Cadoo, Tretheway, McGinn Morgan, John J. Cheroske and Joseph P. Shanahan, Jr., for Plaintiffs and Appellants.
Kinkle, Rodiger, Graf Dewberry, William B. Rodiger and Eldon W. Bergstrom, Jr., for Defendant and Respondent.
[1] On July 24, 1963, plaintiffs filed a malpractice action against defendant attorney at law, alleging that during the period of October 1961 through April 1962 defendant had acted negligently in the conduct of certain legal matters which plaintiffs had retained him to handle. The trial court granted defendant's motion to dismiss, based on the affirmative defense of the one-year statute of limitations found in subdivision 3 of section 340 of the Code of Civil Procedure, and set up in defendant's answer. Plaintiffs appeal from the ensuing judgment. As will appear, we have determined that the alleged cause of action falls instead within the two-year period specified in subdivision 1 of section 339, and that the judgment should be reversed.

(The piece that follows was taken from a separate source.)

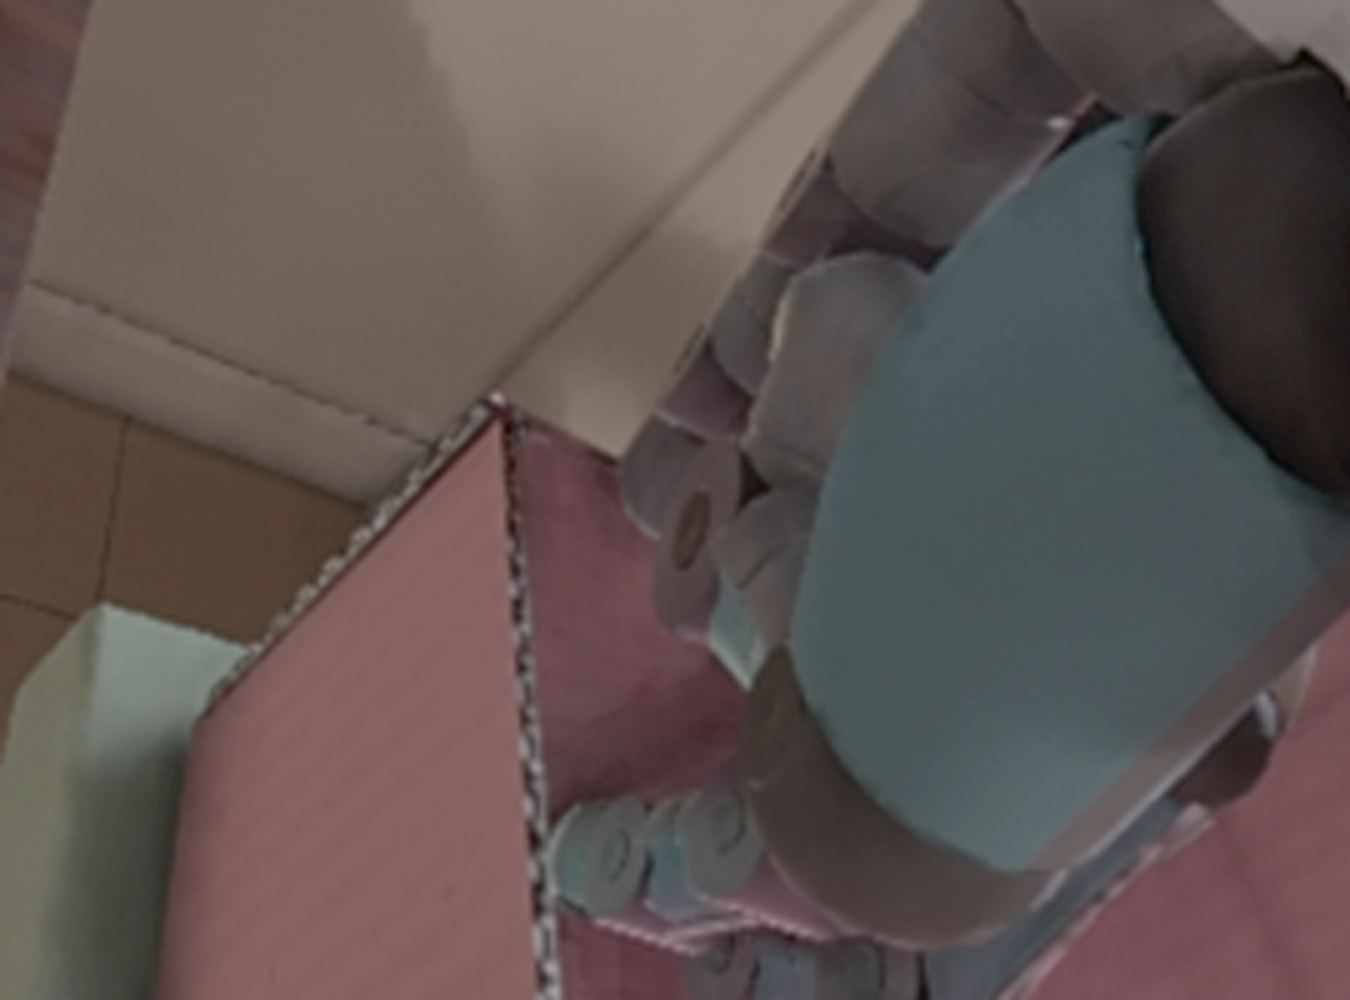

All section references herein are to the Code of Civil Procedure.
Commencing with Hays v. Ewing ( 70 Cal. 127 [11 P. 602]) in 1886, California courts have uniformly declared that the statute of limitations applicable to an action against an attorney at law for alleged negligence in the performance of professional services is the two-year period provided in subdivision 1 of section 339 within which may be brought "An action upon a contract, obligation or liability not founded upon an instrument of writing, . . ." ( Jensen v. Sprigg (1927) 84 Cal.App. 519 [ 258 P. 683]; DeGarmo v. Luther T. Mayo, Inc. (1935) 4 Cal.App.2d 604, 606 [2] [ 41 P.2d 366]; Griffith v. Zavlaris (1963) 215 Cal.App.2d 826, 828 [1a] [ 30 Cal.Rptr. 517]; Bustamante v. Haet (1963) 222 Cal.App.2d 413, 414-415 [1] [ 35 Cal.Rptr. 176]; see also Stark v. Pioneer Casualty Co. (1934) 139 Cal.App. 577, 582 [ 34 P.2d 731]; Wheaton v. Nolan (1934) 3 Cal.App.2d 401 [ 39 P.2d 457].)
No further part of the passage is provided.